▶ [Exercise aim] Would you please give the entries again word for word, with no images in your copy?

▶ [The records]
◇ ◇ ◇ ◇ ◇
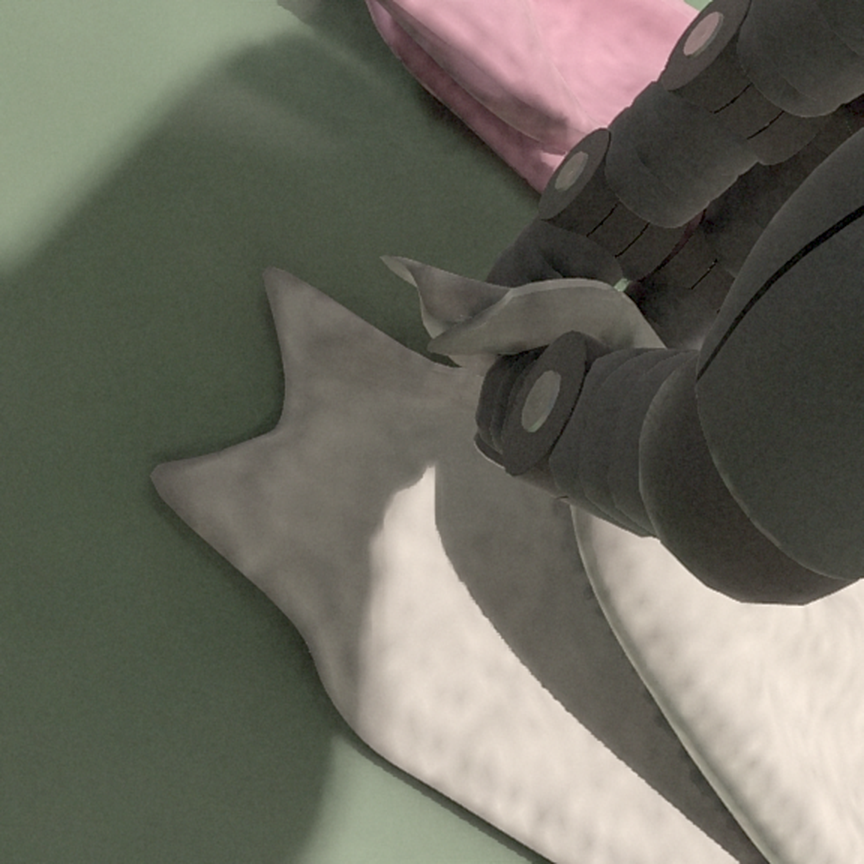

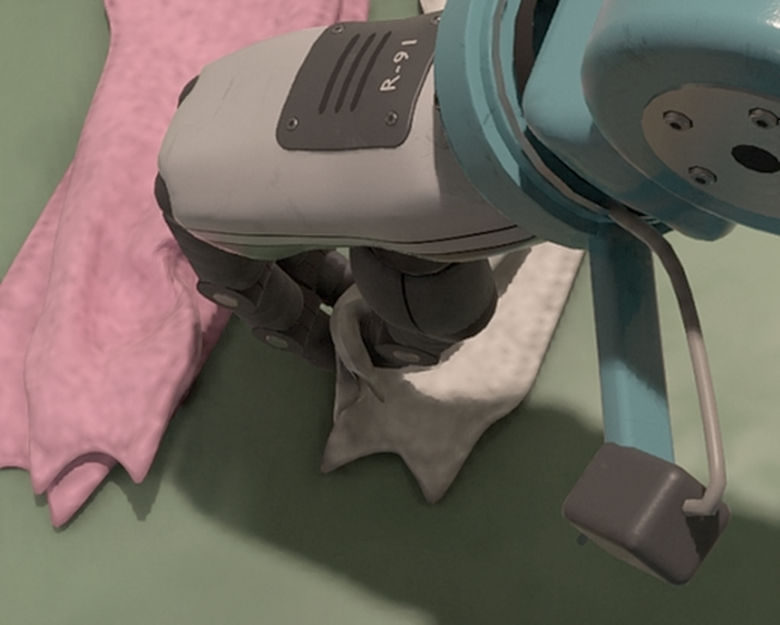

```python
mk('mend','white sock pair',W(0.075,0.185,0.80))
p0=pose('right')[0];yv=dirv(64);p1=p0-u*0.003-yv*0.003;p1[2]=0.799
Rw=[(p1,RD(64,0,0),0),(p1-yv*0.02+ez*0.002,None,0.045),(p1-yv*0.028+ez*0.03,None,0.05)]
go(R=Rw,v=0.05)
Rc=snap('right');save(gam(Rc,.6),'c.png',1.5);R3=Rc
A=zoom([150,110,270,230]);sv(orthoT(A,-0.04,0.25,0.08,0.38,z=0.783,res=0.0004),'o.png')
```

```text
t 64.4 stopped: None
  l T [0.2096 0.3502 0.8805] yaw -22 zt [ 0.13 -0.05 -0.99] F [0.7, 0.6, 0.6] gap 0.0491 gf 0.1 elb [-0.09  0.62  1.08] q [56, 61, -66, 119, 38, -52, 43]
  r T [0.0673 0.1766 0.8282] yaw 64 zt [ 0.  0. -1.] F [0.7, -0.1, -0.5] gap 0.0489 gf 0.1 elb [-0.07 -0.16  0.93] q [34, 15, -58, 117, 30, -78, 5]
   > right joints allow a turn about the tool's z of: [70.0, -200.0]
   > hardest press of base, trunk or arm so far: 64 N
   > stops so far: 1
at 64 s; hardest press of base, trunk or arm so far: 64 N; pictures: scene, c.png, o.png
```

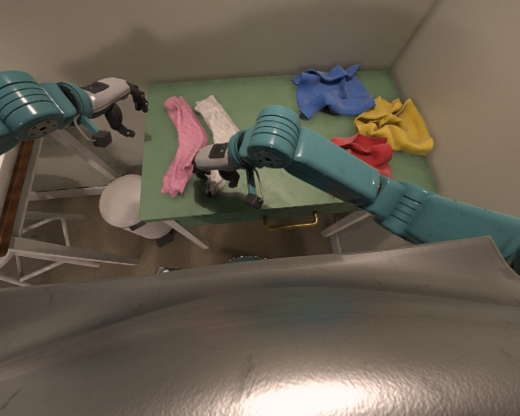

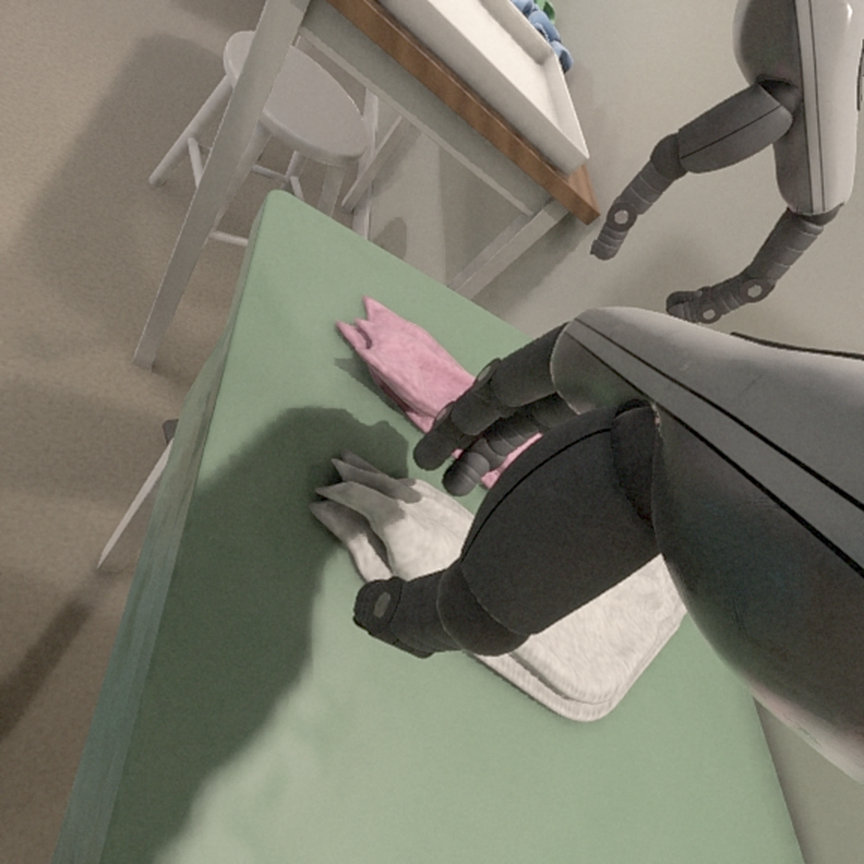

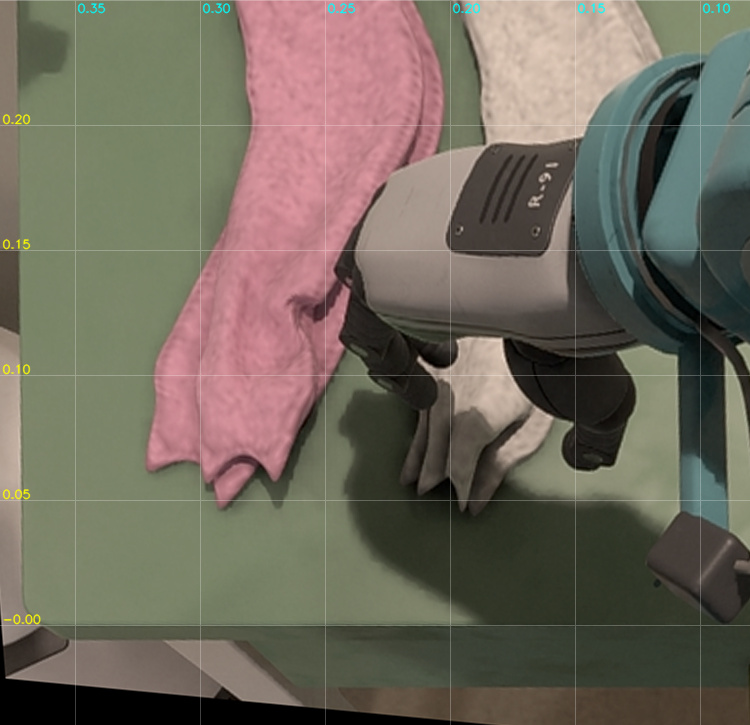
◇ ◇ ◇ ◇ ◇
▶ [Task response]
```python
mk('mend','white sock pair',W(0.075,0.185,0.80))
p0=pose('right')[0];yv=dirv(64);p1=p0-u*0.003-yv*0.003;p1[2]=0.799
Rw=[(p1,RD(64,0,0),0),(p1-yv*0.02+ez*0.002,None,0.045),(p1-yv*0.028+ez*0.03,None,0.05)]
go(R=Rw,v=0.05)
Rc=snap('right');save(gam(Rc,.6),'c.png',1.5);R3=Rc
A=zoom([150,110,270,230]);sv(orthoT(A,-0.04,0.25,0.08,0.38,z=0.783,res=0.0004),'o.png')
```

```text
t 64.4 stopped: None
  l T [0.2096 0.3502 0.8805] yaw -22 zt [ 0.13 -0.05 -0.99] F [0.7, 0.6, 0.6] gap 0.0491 gf 0.1 elb [-0.09  0.62  1.08] q [56, 61, -66, 119, 38, -52, 43]
  r T [0.0673 0.1766 0.8282] yaw 64 zt [ 0.  0. -1.] F [0.7, -0.1, -0.5] gap 0.0489 gf 0.1 elb [-0.07 -0.16  0.93] q [34, 15, -58, 117, 30, -78, 5]
   > right joints allow a turn about the tool's z of: [70.0, -200.0]
   > hardest press of base, trunk or arm so far: 64 N
   > stops so far: 1
at 64 s; hardest press of base, trunk or arm so far: 64 N; pictures: scene, c.png, o.png
```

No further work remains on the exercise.